Publisher: Farrar, Straus and Giroux
ISBN: 1466821604
Category : Science
Languages : en
Pages : 632
Book Description
A paleontologist awakens us to the "extinction event" that human activity is bringing about today The natural world as humans have always known it evolved close to 100 million years ago, with the appearance of flowering plants and pollinating insects during the age of the dinosaurs. Its tremendous history is now in danger of profound, catastrophic disruption.

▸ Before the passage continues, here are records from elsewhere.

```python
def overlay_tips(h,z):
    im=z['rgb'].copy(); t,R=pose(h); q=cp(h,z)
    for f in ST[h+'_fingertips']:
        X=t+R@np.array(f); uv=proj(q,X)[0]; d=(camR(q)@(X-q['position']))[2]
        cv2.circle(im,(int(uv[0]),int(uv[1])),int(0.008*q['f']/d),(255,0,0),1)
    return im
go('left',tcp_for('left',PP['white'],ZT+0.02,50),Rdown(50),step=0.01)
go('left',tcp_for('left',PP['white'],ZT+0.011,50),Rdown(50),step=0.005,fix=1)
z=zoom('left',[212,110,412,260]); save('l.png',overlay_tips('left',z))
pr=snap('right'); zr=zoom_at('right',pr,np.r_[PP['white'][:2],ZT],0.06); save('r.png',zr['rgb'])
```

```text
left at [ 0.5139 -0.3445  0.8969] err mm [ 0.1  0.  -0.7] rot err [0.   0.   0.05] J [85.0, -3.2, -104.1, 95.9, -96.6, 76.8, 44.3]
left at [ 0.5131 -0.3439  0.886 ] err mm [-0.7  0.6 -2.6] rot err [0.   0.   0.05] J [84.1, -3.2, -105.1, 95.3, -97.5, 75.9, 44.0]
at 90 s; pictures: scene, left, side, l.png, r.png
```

In Terra, a brilliant synthesis of evolutionary biology, paleontology, and modern environmental science, Michael Novacek shows how all three can help us understand and prevent what he (and others) call today's "mass extinction event." Humanity's use of land, our consumption, the pollution we create, and our contributions to global warming are causing this crisis. True, the fossil record of hundreds of millions of years reveals that wild and bounteous nature has always evolved not quietly but thunderously, as species arise, flourish, die off, and are replaced by new species. We learn from paleontology and archaeology that for 50,000 years, human hunting, mining, and agriculture have changed many localities, sometimes irrevocably. But today, Novacek insists, our behavior endangers the entire global ecosystem. And if we disregard—through ignorance, antipathy, or apathy—the theory of evolution that developed with our modern understanding of the Earth's past, we not only impede enlightenment but threaten any practical strategy for our own survival. The evolutionary future of the entire living planet depends on our understanding this.